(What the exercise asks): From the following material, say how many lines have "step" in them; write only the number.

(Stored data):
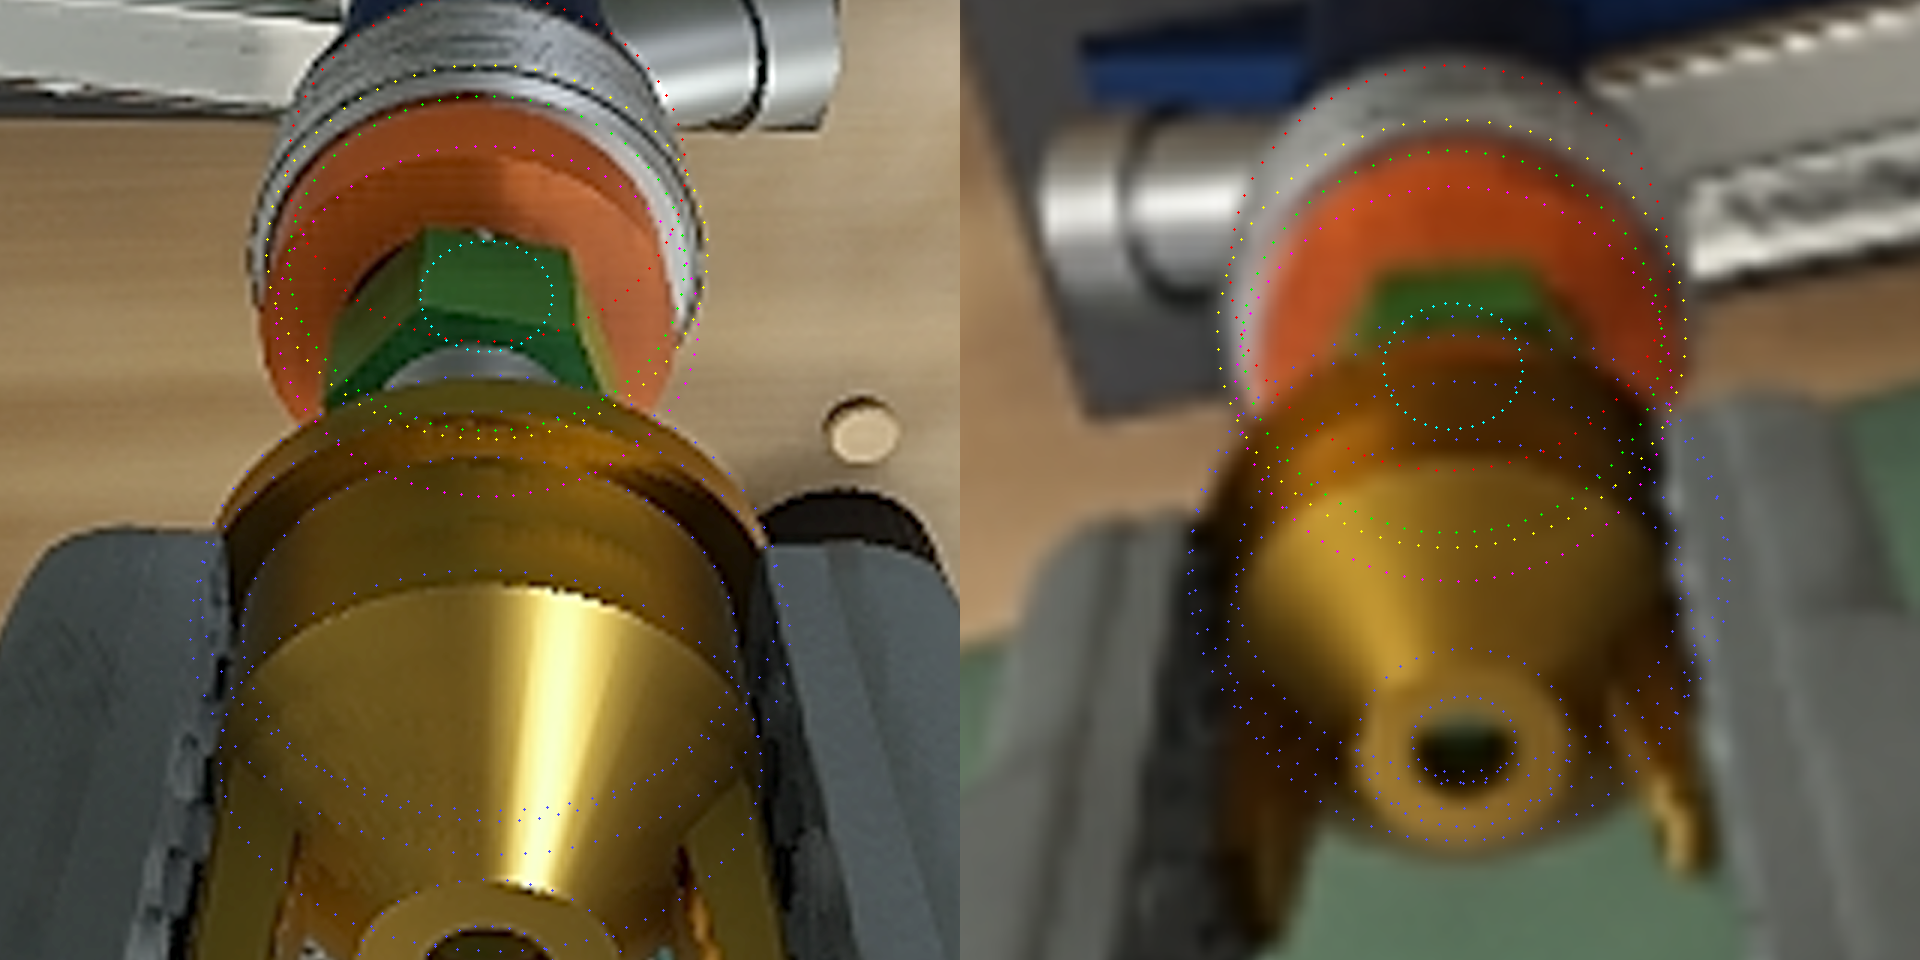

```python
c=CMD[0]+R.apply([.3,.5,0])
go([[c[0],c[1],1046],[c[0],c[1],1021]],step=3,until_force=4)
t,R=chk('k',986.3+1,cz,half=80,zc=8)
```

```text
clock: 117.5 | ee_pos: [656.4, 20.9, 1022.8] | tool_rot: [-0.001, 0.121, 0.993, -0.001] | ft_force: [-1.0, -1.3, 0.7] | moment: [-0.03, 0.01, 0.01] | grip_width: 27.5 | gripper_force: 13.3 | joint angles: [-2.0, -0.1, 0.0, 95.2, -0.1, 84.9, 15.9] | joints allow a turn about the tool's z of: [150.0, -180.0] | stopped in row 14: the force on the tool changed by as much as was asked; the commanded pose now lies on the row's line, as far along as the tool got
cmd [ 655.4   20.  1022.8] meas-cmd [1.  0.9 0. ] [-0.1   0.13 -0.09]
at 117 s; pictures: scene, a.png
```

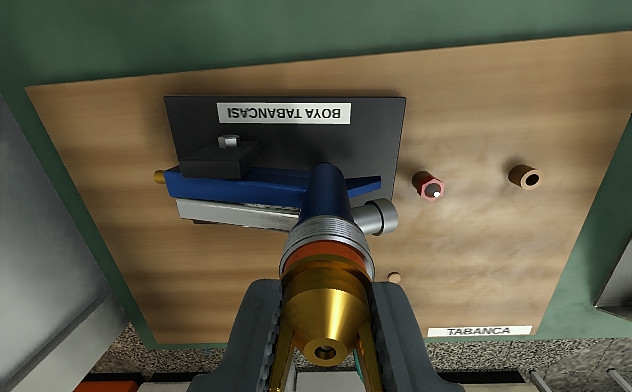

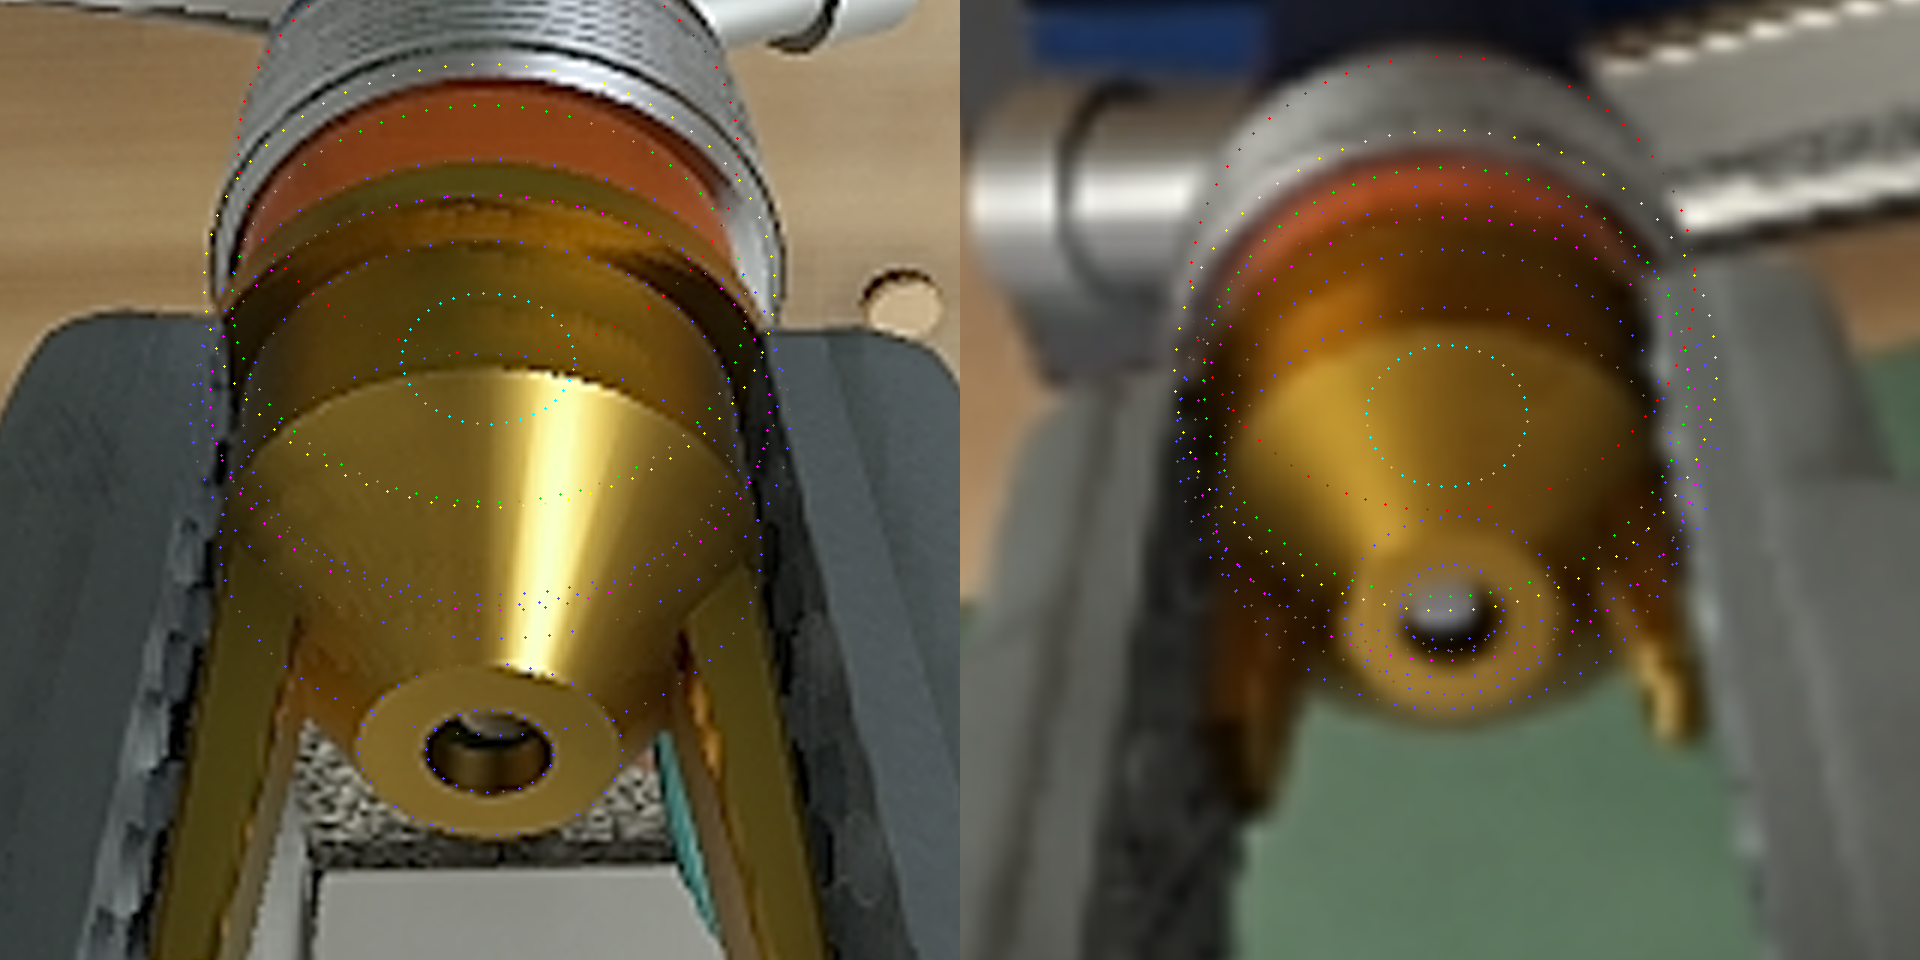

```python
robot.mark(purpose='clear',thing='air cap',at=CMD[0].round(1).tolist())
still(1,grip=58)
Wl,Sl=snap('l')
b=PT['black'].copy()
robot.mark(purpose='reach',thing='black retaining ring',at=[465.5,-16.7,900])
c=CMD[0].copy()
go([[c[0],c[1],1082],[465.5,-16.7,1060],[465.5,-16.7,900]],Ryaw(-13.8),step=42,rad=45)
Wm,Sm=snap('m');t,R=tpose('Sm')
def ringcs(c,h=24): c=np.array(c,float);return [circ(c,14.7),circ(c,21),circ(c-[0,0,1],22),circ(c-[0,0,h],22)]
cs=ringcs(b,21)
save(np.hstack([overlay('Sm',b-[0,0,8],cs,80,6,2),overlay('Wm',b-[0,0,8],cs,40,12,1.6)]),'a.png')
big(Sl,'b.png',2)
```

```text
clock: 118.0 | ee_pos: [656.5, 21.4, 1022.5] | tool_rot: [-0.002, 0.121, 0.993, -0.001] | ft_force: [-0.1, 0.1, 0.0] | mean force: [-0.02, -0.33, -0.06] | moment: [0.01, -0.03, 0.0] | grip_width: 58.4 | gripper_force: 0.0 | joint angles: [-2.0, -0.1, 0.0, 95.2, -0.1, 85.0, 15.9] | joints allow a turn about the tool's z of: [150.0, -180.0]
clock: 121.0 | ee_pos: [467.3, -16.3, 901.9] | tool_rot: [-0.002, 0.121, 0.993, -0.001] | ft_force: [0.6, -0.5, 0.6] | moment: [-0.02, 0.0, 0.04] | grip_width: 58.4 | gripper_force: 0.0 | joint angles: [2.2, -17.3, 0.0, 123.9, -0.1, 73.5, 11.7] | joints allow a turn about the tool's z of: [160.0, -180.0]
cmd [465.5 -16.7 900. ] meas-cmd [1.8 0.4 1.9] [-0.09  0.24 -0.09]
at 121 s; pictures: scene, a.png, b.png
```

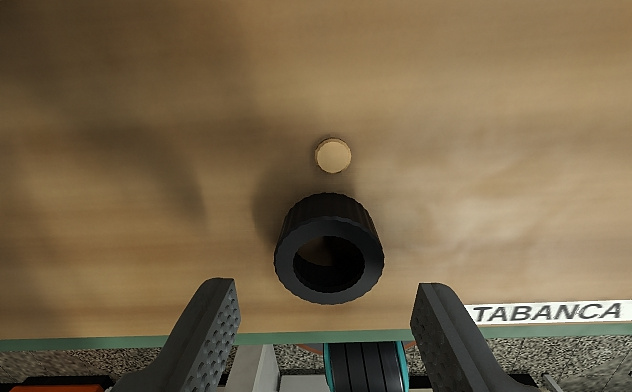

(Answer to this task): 2